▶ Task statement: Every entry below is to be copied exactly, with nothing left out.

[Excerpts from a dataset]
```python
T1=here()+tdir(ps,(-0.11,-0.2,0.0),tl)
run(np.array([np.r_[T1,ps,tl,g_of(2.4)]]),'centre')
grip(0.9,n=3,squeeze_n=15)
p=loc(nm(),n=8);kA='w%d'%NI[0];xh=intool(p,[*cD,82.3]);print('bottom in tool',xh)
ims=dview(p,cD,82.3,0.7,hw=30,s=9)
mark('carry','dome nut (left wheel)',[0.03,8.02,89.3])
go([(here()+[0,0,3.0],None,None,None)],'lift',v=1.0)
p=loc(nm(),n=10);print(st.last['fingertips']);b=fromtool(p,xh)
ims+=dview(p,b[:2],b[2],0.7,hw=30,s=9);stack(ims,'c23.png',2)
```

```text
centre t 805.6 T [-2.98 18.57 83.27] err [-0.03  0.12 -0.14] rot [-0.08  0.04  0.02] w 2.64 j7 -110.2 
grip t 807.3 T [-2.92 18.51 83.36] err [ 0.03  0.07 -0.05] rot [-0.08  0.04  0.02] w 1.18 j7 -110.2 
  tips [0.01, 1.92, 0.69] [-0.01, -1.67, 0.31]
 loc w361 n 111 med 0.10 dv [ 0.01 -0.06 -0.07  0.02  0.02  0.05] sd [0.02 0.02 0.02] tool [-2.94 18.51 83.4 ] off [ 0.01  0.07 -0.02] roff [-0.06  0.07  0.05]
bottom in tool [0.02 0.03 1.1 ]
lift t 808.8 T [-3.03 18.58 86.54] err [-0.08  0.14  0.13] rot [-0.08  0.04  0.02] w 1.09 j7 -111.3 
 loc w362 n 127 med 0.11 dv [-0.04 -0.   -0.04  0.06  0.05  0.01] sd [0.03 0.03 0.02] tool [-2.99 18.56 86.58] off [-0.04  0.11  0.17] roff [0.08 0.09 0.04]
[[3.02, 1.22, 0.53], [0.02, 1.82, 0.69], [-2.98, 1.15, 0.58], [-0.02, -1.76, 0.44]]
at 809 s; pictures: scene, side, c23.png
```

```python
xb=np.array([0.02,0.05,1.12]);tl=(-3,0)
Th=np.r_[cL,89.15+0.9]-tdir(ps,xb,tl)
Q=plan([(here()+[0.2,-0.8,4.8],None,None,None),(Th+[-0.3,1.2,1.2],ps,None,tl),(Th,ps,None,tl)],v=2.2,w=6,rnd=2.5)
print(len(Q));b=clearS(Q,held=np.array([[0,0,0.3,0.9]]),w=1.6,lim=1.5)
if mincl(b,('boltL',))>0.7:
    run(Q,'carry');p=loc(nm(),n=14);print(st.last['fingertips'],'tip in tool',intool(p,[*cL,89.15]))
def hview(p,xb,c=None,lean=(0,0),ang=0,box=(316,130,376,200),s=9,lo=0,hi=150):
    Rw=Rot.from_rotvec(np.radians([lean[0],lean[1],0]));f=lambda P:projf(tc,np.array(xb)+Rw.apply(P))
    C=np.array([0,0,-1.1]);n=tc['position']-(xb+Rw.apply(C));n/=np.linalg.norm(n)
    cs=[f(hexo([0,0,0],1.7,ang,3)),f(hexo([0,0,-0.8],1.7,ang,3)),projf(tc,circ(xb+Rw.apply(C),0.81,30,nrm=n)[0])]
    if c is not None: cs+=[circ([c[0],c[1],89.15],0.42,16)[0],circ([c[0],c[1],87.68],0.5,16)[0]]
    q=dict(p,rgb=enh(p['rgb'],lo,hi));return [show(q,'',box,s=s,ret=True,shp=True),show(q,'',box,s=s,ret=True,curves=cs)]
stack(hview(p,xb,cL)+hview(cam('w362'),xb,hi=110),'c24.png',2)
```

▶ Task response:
```python
T1=here()+tdir(ps,(-0.11,-0.2,0.0),tl)
run(np.array([np.r_[T1,ps,tl,g_of(2.4)]]),'centre')
grip(0.9,n=3,squeeze_n=15)
p=loc(nm(),n=8);kA='w%d'%NI[0];xh=intool(p,[*cD,82.3]);print('bottom in tool',xh)
ims=dview(p,cD,82.3,0.7,hw=30,s=9)
mark('carry','dome nut (left wheel)',[0.03,8.02,89.3])
go([(here()+[0,0,3.0],None,None,None)],'lift',v=1.0)
p=loc(nm(),n=10);print(st.last['fingertips']);b=fromtool(p,xh)
ims+=dview(p,b[:2],b[2],0.7,hw=30,s=9);stack(ims,'c23.png',2)
```

```text
centre t 805.6 T [-2.98 18.57 83.27] err [-0.03  0.12 -0.14] rot [-0.08  0.04  0.02] w 2.64 j7 -110.2 
grip t 807.3 T [-2.92 18.51 83.36] err [ 0.03  0.07 -0.05] rot [-0.08  0.04  0.02] w 1.18 j7 -110.2 
  tips [0.01, 1.92, 0.69] [-0.01, -1.67, 0.31]
 loc w361 n 111 med 0.10 dv [ 0.01 -0.06 -0.07  0.02  0.02  0.05] sd [0.02 0.02 0.02] tool [-2.94 18.51 83.4 ] off [ 0.01  0.07 -0.02] roff [-0.06  0.07  0.05]
bottom in tool [0.02 0.03 1.1 ]
lift t 808.8 T [-3.03 18.58 86.54] err [-0.08  0.14  0.13] rot [-0.08  0.04  0.02] w 1.09 j7 -111.3 
 loc w362 n 127 med 0.11 dv [-0.04 -0.   -0.04  0.06  0.05  0.01] sd [0.03 0.03 0.02] tool [-2.99 18.56 86.58] off [-0.04  0.11  0.17] roff [0.08 0.09 0.04]
[[3.02, 1.22, 0.53], [0.02, 1.82, 0.69], [-2.98, 1.15, 0.58], [-0.02, -1.76, 0.44]]
at 809 s; pictures: scene, side, c23.png
```

```python
xb=np.array([0.02,0.05,1.12]);tl=(-3,0)
Th=np.r_[cL,89.15+0.9]-tdir(ps,xb,tl)
Q=plan([(here()+[0.2,-0.8,4.8],None,None,None),(Th+[-0.3,1.2,1.2],ps,None,tl),(Th,ps,None,tl)],v=2.2,w=6,rnd=2.5)
print(len(Q));b=clearS(Q,held=np.array([[0,0,0.3,0.9]]),w=1.6,lim=1.5)
if mincl(b,('boltL',))>0.7:
    run(Q,'carry');p=loc(nm(),n=14);print(st.last['fingertips'],'tip in tool',intool(p,[*cL,89.15]))
def hview(p,xb,c=None,lean=(0,0),ang=0,box=(316,130,376,200),s=9,lo=0,hi=150):
    Rw=Rot.from_rotvec(np.radians([lean[0],lean[1],0]));f=lambda P:projf(tc,np.array(xb)+Rw.apply(P))
    C=np.array([0,0,-1.1]);n=tc['position']-(xb+Rw.apply(C));n/=np.linalg.norm(n)
    cs=[f(hexo([0,0,0],1.7,ang,3)),f(hexo([0,0,-0.8],1.7,ang,3)),projf(tc,circ(xb+Rw.apply(C),0.81,30,nrm=n)[0])]
    if c is not None: cs+=[circ([c[0],c[1],89.15],0.42,16)[0],circ([c[0],c[1],87.68],0.5,16)[0]]
    q=dict(p,rgb=enh(p['rgb'],lo,hi));return [show(q,'',box,s=s,ret=True,shp=True),show(q,'',box,s=s,ret=True,curves=cs)]
stack(hview(p,xb,cL)+hview(cam('w362'),xb,hi=110),'c24.png',2)
```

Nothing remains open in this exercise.